There was so much to learn in the outside world. I had to learn my date of birth when I opted to join the UK forces as the age requirement was seventeen and a half. As for Christmas, the first present I ever received was a pair of socks in my second year of freedom. I'm too ashamed to tell what I did with them.

Yesterday was a very bad day, must have eaten too much. Fortunately I had only one visitor, our youngest granddaughter. Am feeling much better today. The pain is subsiding.
The turning point in my life was to be invited by one the men on camp to his home in Co. Durham over Christmas about 1952/3. He noticed I always spent Christmas on camp. On one of those visits up north I met the girl that was my salvation and inspiration. With nothing to offer but a dream, she accepted me in marriage!

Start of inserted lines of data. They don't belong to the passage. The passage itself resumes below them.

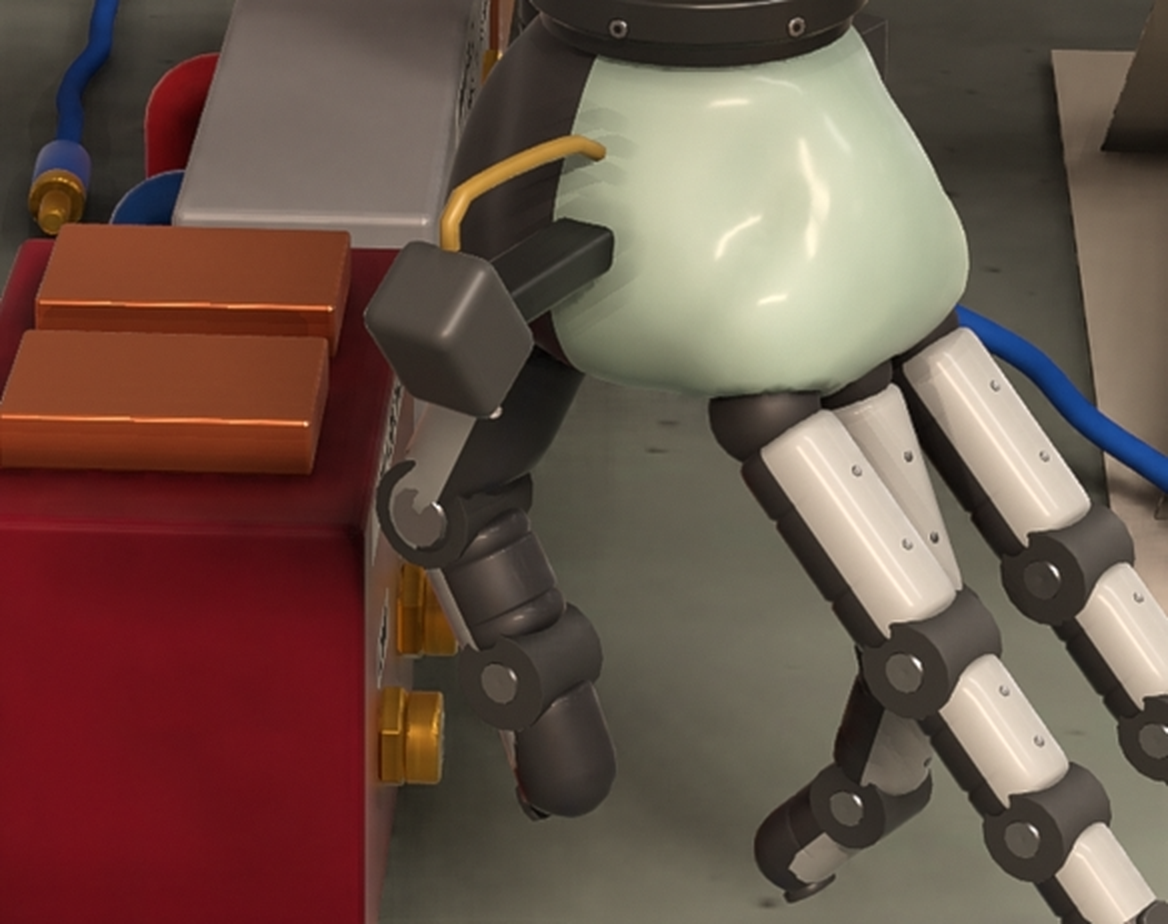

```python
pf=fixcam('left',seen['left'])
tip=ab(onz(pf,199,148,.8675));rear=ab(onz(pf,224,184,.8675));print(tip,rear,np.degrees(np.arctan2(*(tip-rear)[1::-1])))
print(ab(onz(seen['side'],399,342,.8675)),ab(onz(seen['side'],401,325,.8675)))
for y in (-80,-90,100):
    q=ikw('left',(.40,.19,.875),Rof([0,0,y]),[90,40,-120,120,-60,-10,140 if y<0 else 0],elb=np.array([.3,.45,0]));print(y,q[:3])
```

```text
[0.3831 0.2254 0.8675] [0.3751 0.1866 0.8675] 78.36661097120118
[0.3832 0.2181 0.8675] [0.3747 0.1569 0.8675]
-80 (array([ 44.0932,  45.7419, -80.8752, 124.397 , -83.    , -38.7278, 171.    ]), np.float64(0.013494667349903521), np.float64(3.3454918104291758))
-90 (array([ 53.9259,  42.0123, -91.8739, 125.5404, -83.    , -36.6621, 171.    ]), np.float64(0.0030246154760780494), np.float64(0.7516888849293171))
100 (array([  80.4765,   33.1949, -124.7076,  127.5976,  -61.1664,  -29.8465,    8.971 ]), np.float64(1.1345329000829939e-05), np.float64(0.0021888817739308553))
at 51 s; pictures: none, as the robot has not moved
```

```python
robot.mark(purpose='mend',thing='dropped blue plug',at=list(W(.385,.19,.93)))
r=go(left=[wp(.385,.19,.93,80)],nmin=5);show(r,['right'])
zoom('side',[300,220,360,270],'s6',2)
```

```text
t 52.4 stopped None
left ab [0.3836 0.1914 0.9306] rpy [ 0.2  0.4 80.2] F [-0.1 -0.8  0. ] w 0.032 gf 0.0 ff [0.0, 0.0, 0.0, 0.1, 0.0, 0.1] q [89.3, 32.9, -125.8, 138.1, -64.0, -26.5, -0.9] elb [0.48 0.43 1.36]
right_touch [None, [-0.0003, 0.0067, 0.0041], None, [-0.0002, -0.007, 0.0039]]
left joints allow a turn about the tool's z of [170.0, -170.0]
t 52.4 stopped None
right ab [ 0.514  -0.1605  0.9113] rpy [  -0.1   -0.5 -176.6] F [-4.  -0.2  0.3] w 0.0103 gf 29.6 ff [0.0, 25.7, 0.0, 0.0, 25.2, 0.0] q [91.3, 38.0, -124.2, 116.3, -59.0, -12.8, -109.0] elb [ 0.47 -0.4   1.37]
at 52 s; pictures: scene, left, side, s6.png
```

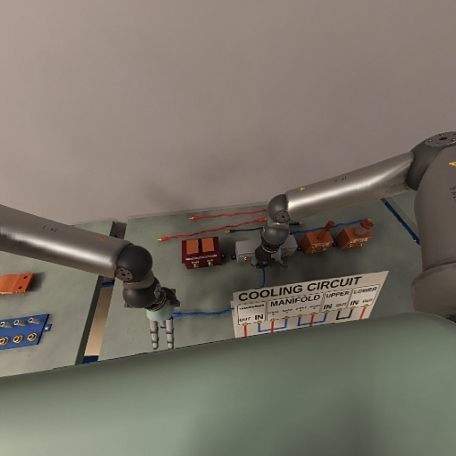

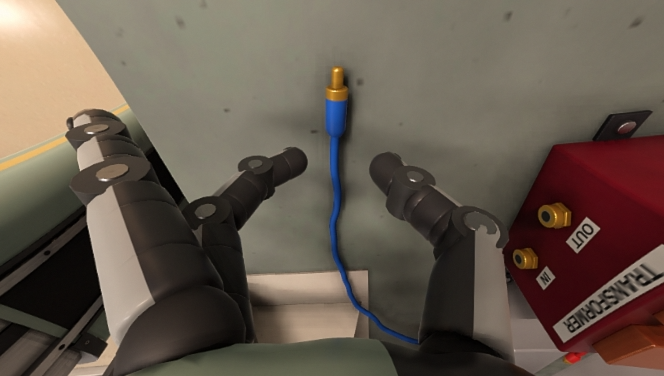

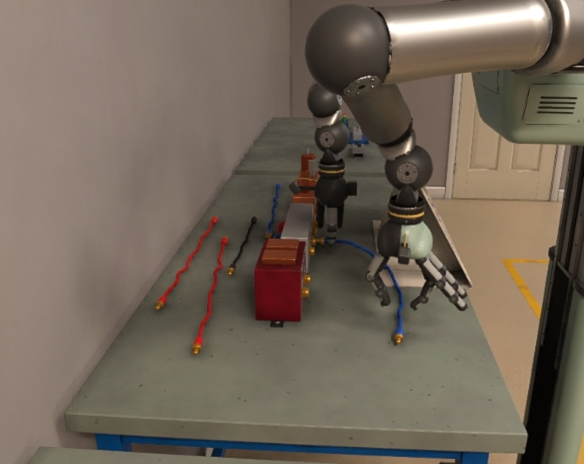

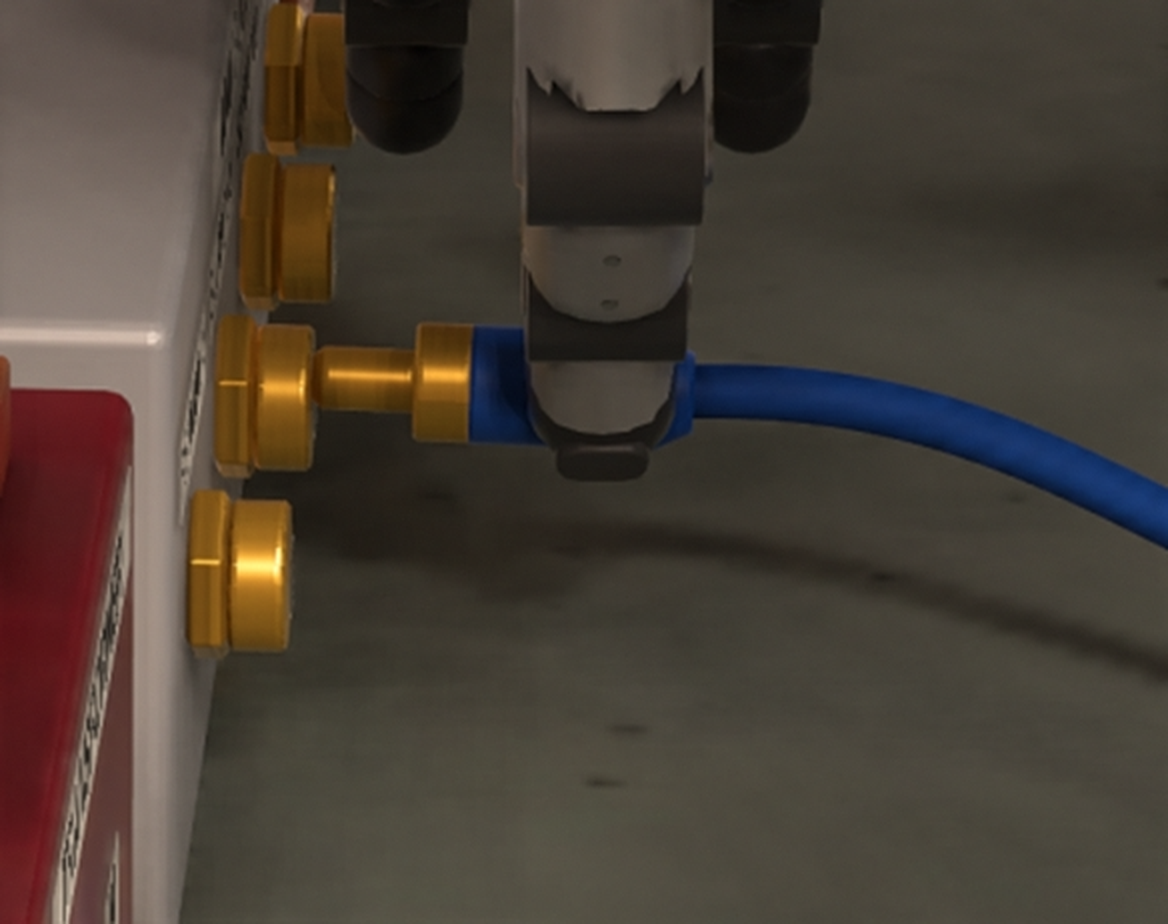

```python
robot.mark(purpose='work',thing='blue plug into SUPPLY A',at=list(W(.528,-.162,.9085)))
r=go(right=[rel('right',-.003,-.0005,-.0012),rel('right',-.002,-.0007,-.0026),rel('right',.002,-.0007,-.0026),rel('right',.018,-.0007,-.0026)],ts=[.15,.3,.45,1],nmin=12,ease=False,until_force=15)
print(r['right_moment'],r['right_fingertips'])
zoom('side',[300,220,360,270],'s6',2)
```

At the end of her illness I can still visualise her laying in bed facing me and the words I uttered: "You were sent to make me whole. You have done that and now it's all right to let go."
I'm not sure I go along with the vow : "Till death us do part. She for ever present in all the gifts she left: a family that possess so many of her wonderful qualities. Through her I discovered that with the true power and strength of love anything is possible.